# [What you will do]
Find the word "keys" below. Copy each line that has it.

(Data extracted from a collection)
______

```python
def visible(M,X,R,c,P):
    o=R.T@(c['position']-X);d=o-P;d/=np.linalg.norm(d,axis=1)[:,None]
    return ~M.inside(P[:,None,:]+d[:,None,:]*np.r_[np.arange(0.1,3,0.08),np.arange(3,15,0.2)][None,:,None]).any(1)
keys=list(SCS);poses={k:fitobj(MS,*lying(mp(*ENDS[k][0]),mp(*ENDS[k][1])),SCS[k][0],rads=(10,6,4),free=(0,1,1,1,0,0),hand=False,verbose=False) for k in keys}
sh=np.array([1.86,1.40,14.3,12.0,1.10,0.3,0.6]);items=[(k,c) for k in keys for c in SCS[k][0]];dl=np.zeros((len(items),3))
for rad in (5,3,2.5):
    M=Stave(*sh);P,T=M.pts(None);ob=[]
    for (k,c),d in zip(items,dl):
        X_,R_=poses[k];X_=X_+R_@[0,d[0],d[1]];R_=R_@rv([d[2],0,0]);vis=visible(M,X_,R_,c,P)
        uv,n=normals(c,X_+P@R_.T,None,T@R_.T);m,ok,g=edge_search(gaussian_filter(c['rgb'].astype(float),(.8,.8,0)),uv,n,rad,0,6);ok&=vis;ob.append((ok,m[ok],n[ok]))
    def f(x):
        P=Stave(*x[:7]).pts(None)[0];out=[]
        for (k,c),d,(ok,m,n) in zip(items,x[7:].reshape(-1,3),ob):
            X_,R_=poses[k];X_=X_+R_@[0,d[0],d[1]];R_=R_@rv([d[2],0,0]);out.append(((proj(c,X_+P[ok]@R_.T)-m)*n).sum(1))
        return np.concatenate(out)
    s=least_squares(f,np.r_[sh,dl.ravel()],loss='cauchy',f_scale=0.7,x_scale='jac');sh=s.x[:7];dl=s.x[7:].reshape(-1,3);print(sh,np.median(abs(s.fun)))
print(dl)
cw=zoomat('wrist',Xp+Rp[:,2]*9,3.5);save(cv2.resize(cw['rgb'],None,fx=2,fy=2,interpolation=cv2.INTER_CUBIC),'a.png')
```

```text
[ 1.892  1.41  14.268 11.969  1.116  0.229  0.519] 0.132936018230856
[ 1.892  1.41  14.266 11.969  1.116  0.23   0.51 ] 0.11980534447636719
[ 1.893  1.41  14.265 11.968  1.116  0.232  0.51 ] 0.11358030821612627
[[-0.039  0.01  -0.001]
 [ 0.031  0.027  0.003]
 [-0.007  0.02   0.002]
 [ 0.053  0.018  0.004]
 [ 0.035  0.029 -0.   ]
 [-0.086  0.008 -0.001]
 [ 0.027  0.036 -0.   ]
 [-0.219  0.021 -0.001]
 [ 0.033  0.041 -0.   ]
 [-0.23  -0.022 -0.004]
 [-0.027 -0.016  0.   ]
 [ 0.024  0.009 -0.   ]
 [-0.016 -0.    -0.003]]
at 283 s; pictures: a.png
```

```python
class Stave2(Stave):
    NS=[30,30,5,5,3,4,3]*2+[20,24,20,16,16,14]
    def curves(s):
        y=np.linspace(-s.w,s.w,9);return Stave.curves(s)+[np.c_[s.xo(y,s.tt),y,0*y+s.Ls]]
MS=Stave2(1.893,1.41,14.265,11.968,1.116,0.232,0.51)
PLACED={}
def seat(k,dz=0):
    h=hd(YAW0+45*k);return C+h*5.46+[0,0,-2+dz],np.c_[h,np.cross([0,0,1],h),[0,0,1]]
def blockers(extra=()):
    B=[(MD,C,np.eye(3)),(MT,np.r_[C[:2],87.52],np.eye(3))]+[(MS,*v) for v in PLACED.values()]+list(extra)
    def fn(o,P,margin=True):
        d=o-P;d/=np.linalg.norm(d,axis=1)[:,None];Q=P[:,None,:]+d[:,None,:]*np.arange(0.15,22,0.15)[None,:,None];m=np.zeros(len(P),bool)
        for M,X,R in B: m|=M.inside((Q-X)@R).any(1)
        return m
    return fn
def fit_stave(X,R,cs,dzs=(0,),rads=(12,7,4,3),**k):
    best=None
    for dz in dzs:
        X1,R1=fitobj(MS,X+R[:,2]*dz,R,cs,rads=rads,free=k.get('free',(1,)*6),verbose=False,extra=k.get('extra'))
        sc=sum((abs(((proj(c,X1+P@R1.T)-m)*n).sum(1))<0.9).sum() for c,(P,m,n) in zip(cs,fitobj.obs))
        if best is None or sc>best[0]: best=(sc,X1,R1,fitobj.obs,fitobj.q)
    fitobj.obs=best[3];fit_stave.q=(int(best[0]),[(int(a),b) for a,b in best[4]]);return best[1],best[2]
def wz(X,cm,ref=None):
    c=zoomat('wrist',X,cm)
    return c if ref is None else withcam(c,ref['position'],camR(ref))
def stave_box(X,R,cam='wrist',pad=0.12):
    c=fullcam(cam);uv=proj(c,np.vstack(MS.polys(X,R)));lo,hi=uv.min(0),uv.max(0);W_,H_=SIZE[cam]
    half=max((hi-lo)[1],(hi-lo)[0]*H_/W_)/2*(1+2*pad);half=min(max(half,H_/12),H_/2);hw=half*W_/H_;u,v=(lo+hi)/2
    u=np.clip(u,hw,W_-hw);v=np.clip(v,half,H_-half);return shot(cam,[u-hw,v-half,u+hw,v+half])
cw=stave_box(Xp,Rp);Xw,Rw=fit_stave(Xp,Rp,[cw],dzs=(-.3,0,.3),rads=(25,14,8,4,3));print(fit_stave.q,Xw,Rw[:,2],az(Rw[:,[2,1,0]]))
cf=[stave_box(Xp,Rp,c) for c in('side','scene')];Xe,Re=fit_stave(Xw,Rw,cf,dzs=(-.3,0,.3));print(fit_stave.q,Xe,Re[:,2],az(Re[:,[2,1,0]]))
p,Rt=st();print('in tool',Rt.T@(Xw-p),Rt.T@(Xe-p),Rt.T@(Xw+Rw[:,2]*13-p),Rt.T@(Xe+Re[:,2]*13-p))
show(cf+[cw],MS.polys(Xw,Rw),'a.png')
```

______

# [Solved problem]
keys=list(SCS);poses={k:fitobj(MS,*lying(mp(*ENDS[k][0]),mp(*ENDS[k][1])),SCS[k][0],rads=(10,6,4),free=(0,1,1,1,0,0),hand=False,verbose=False) for k in keys}
sh=np.array([1.86,1.40,14.3,12.0,1.10,0.3,0.6]);items=[(k,c) for k in keys for c in SCS[k][0]];dl=np.zeros((len(items),3))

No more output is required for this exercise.